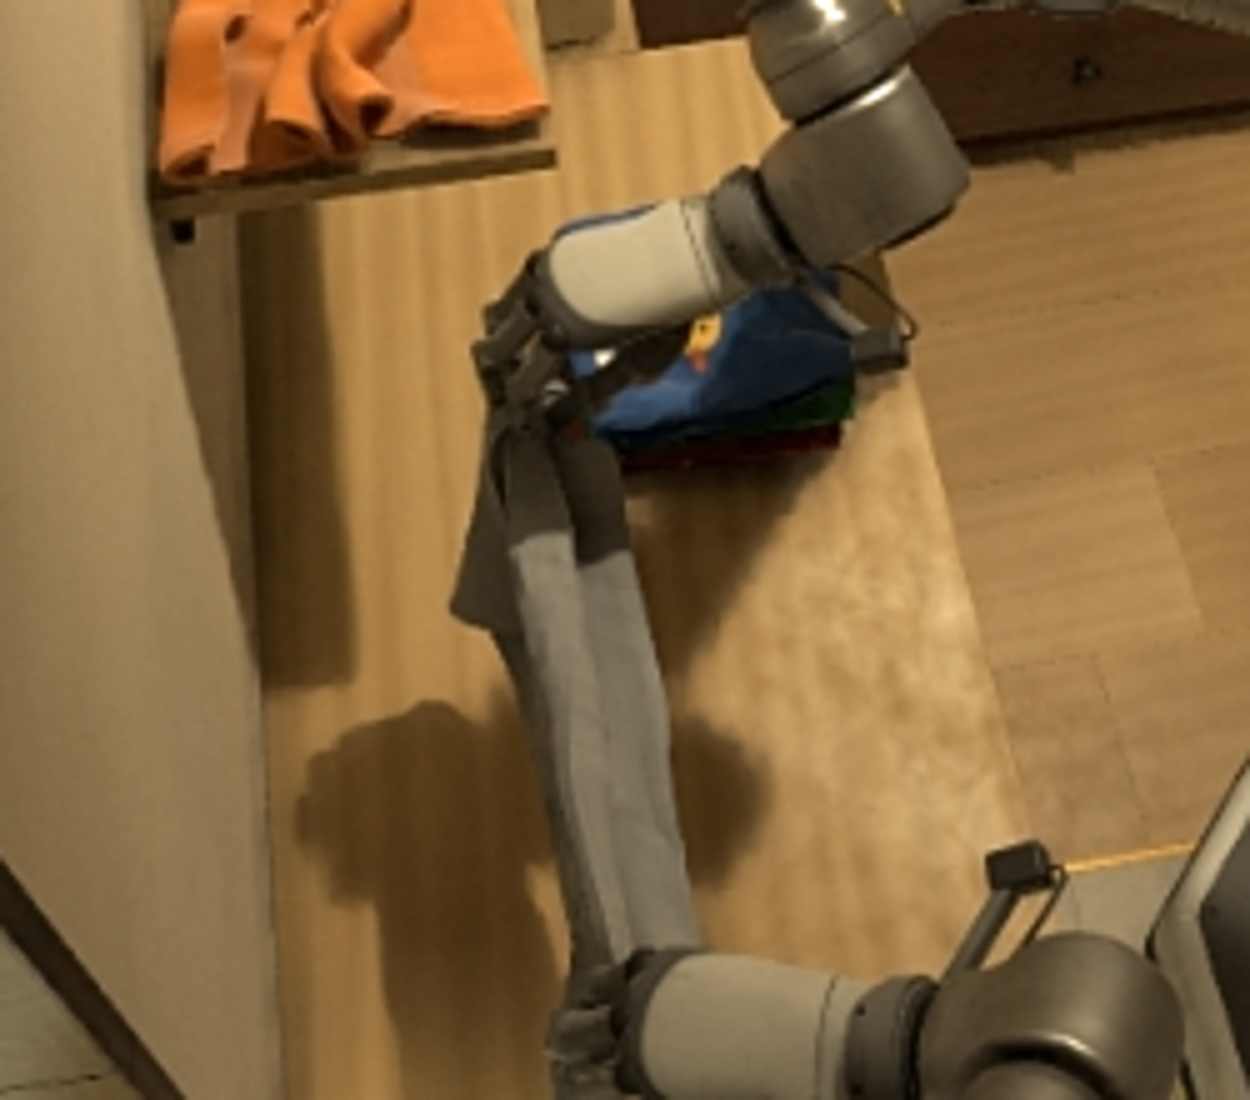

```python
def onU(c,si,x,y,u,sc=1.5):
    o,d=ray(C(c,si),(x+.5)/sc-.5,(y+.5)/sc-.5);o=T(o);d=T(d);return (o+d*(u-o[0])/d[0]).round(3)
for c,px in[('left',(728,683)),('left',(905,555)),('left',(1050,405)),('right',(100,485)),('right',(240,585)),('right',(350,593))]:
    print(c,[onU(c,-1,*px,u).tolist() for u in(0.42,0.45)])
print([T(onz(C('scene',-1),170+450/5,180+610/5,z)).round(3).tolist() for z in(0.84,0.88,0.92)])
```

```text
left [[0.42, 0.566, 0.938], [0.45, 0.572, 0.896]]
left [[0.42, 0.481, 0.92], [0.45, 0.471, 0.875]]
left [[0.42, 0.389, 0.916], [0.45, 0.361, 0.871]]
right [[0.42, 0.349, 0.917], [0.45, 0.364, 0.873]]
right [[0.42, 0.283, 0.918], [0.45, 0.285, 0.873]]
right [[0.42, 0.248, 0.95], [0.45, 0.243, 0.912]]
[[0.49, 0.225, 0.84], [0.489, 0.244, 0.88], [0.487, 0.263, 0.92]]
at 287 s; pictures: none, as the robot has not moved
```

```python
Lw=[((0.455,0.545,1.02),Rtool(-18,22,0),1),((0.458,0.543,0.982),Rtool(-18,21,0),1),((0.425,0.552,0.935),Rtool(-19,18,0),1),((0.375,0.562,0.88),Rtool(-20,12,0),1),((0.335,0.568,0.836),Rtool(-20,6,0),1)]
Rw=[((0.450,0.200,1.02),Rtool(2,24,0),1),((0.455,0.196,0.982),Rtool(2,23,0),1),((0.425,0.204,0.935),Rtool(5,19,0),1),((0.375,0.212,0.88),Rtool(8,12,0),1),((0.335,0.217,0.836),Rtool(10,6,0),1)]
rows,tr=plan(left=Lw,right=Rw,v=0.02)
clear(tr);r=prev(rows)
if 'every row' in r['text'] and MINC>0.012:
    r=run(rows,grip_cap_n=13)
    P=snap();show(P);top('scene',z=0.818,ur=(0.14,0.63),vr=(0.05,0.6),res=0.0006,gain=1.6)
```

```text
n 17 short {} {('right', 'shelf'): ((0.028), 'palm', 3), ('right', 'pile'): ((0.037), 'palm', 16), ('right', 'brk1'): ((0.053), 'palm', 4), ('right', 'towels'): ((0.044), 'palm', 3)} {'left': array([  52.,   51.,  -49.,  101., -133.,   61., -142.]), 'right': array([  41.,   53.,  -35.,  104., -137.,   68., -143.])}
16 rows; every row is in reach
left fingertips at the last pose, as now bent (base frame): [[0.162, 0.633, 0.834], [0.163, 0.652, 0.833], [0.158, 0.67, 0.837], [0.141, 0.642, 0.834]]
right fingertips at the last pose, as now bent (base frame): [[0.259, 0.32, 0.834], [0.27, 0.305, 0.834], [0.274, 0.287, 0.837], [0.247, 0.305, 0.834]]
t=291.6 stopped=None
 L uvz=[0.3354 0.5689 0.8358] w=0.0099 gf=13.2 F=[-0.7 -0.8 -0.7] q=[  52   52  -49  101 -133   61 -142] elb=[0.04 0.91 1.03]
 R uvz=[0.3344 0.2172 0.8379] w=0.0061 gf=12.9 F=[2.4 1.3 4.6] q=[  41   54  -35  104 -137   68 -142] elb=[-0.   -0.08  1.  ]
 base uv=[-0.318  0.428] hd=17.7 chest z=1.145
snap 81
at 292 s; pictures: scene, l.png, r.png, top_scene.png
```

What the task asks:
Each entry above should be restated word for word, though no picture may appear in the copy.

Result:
```python
def onU(c,si,x,y,u,sc=1.5):
    o,d=ray(C(c,si),(x+.5)/sc-.5,(y+.5)/sc-.5);o=T(o);d=T(d);return (o+d*(u-o[0])/d[0]).round(3)
for c,px in[('left',(728,683)),('left',(905,555)),('left',(1050,405)),('right',(100,485)),('right',(240,585)),('right',(350,593))]:
    print(c,[onU(c,-1,*px,u).tolist() for u in(0.42,0.45)])
print([T(onz(C('scene',-1),170+450/5,180+610/5,z)).round(3).tolist() for z in(0.84,0.88,0.92)])
```

```text
left [[0.42, 0.566, 0.938], [0.45, 0.572, 0.896]]
left [[0.42, 0.481, 0.92], [0.45, 0.471, 0.875]]
left [[0.42, 0.389, 0.916], [0.45, 0.361, 0.871]]
right [[0.42, 0.349, 0.917], [0.45, 0.364, 0.873]]
right [[0.42, 0.283, 0.918], [0.45, 0.285, 0.873]]
right [[0.42, 0.248, 0.95], [0.45, 0.243, 0.912]]
[[0.49, 0.225, 0.84], [0.489, 0.244, 0.88], [0.487, 0.263, 0.92]]
at 287 s; pictures: none, as the robot has not moved
```

```python
Lw=[((0.455,0.545,1.02),Rtool(-18,22,0),1),((0.458,0.543,0.982),Rtool(-18,21,0),1),((0.425,0.552,0.935),Rtool(-19,18,0),1),((0.375,0.562,0.88),Rtool(-20,12,0),1),((0.335,0.568,0.836),Rtool(-20,6,0),1)]
Rw=[((0.450,0.200,1.02),Rtool(2,24,0),1),((0.455,0.196,0.982),Rtool(2,23,0),1),((0.425,0.204,0.935),Rtool(5,19,0),1),((0.375,0.212,0.88),Rtool(8,12,0),1),((0.335,0.217,0.836),Rtool(10,6,0),1)]
rows,tr=plan(left=Lw,right=Rw,v=0.02)
clear(tr);r=prev(rows)
if 'every row' in r['text'] and MINC>0.012:
    r=run(rows,grip_cap_n=13)
    P=snap();show(P);top('scene',z=0.818,ur=(0.14,0.63),vr=(0.05,0.6),res=0.0006,gain=1.6)
```

```text
n 17 short {} {('right', 'shelf'): ((0.028), 'palm', 3), ('right', 'pile'): ((0.037), 'palm', 16), ('right', 'brk1'): ((0.053), 'palm', 4), ('right', 'towels'): ((0.044), 'palm', 3)} {'left': array([  52.,   51.,  -49.,  101., -133.,   61., -142.]), 'right': array([  41.,   53.,  -35.,  104., -137.,   68., -143.])}
16 rows; every row is in reach
left fingertips at the last pose, as now bent (base frame): [[0.162, 0.633, 0.834], [0.163, 0.652, 0.833], [0.158, 0.67, 0.837], [0.141, 0.642, 0.834]]
right fingertips at the last pose, as now bent (base frame): [[0.259, 0.32, 0.834], [0.27, 0.305, 0.834], [0.274, 0.287, 0.837], [0.247, 0.305, 0.834]]
t=291.6 stopped=None
 L uvz=[0.3354 0.5689 0.8358] w=0.0099 gf=13.2 F=[-0.7 -0.8 -0.7] q=[  52   52  -49  101 -133   61 -142] elb=[0.04 0.91 1.03]
 R uvz=[0.3344 0.2172 0.8379] w=0.0061 gf=12.9 F=[2.4 1.3 4.6] q=[  41   54  -35  104 -137   68 -142] elb=[-0.   -0.08  1.  ]
 base uv=[-0.318  0.428] hd=17.7 chest z=1.145
snap 81
at 292 s; pictures: scene, l.png, r.png, top_scene.png
```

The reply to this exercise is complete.